Retrouvez ici nos nos dernières analyses, communiqués et opinions

Nous sommes antisionistes parce que…

Catégories : Communiqué

      Nous sommes antisionistes parce qu’on peut parler de conflit israélo-palestinien, de colonies et de murs, mais qu’on oublie souvent de dire que l’agression quotidienne vécu par les palestinien-ne-s ne date pas des années 80, ni de l’occupation israélienne en 1967, ni même de la création de l’état d’Israël en 1948. Le peuple palestinien est attaqué depuis plus d’un siècle. Il est attaqué au nom d’un projet clair, précis et explicite, qui est resté pratiquement le même de la fin du XIXème siècle à nos jours : le projet sioniste. En Palestine, il n’y a pas deux peuples qui se sont retrouvés là par hasard, mais le résultat d’un processus volontaire qui a pour objectif de remplacer un groupe humain, les palestinien-ne-s, par un autre, les juif-e-s d’Europe. Pas de « paix » possible en Palestine sans mettre un nom sur cette réalité.

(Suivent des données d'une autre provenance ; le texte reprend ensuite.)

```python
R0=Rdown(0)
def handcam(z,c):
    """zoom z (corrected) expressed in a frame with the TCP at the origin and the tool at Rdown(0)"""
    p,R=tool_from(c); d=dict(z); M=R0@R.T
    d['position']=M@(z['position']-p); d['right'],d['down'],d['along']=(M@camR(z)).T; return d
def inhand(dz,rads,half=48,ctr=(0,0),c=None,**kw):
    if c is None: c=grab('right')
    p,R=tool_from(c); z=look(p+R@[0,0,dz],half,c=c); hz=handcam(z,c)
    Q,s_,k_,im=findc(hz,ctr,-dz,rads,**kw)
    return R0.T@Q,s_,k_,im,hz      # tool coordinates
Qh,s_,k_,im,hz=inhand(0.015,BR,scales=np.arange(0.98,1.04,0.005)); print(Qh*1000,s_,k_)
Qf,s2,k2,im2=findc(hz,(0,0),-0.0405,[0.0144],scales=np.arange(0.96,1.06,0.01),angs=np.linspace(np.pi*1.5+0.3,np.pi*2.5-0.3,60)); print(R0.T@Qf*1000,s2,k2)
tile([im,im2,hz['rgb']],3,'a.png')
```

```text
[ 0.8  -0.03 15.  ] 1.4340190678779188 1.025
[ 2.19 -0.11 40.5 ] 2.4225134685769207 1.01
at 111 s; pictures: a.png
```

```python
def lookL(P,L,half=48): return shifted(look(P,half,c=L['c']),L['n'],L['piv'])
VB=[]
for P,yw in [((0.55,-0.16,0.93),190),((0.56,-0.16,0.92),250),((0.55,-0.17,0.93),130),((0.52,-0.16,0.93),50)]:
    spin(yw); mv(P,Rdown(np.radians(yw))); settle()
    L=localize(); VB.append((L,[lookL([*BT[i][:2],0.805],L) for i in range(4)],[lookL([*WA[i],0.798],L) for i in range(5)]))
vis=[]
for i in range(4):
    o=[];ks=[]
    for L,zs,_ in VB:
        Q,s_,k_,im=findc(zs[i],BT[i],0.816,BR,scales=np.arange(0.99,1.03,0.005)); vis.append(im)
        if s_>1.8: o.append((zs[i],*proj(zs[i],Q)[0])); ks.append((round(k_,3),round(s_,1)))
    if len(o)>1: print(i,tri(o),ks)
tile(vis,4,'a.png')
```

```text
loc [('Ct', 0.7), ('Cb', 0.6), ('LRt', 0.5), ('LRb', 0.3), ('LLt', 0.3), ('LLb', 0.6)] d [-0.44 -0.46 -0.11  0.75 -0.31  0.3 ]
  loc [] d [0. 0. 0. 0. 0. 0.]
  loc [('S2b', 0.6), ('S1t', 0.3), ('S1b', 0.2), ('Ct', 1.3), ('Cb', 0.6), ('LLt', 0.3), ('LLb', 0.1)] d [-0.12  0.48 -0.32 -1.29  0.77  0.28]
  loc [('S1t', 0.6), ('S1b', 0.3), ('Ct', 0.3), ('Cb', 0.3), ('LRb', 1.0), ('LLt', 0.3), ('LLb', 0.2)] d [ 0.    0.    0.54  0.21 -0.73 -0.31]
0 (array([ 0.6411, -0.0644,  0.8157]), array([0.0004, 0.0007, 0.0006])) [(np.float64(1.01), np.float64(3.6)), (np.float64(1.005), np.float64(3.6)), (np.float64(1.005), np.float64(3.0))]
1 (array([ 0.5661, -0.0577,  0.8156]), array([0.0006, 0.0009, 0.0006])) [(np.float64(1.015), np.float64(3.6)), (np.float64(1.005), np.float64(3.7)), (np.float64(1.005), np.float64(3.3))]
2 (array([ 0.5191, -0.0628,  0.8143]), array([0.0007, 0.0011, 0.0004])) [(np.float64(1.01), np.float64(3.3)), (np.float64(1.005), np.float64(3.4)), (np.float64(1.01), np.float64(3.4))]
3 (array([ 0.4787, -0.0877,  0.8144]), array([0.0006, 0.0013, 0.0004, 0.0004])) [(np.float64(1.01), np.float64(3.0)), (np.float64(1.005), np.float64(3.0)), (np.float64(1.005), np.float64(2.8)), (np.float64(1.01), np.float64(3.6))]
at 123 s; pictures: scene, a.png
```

      Nous sommes antisionistes parce que le sionisme est un projet colonial, avec tout ce que ça suppose de violence sociale et politique. Ce projet a toujours eu pour but le contrôle d’un maximum du territoire de la Palestine. Avant même la création de l’état d’Israël, le mouvement sioniste s’est approprié des terres, a expulsé violemment des populations, a réprime toute expression collective palestinienne, a privé de droits sociaux et politiques tout un peuple. L’état israélien actuel est fondé sur cette violence. La politique israélienne actuelle n’est que la continuation de cette logique. Dès le début du XXème siècle, les futurs dirigeant-e-s d’Israël parlent ouvertement de séparation raciale entre les populations « juives » et « arabes » et de la nécessité de garder sous contrôle « l’expansion démographique arabe ». Depuis plus d’un siècle, le slogan sioniste est « une terre sans peuple pour un peuple sans terre »: dans cette vision, les palestinien-ne-s n’existent pas. Le projet sioniste, c’est la destruction de la Palestine et des palestinien-ne-s en tant que communauté cohérente et autonome. Accepter le sionisme, c’est accepter la destruction sociale, culturelle, politique et bien souvent physique d’un peuple, le peuple palestinien.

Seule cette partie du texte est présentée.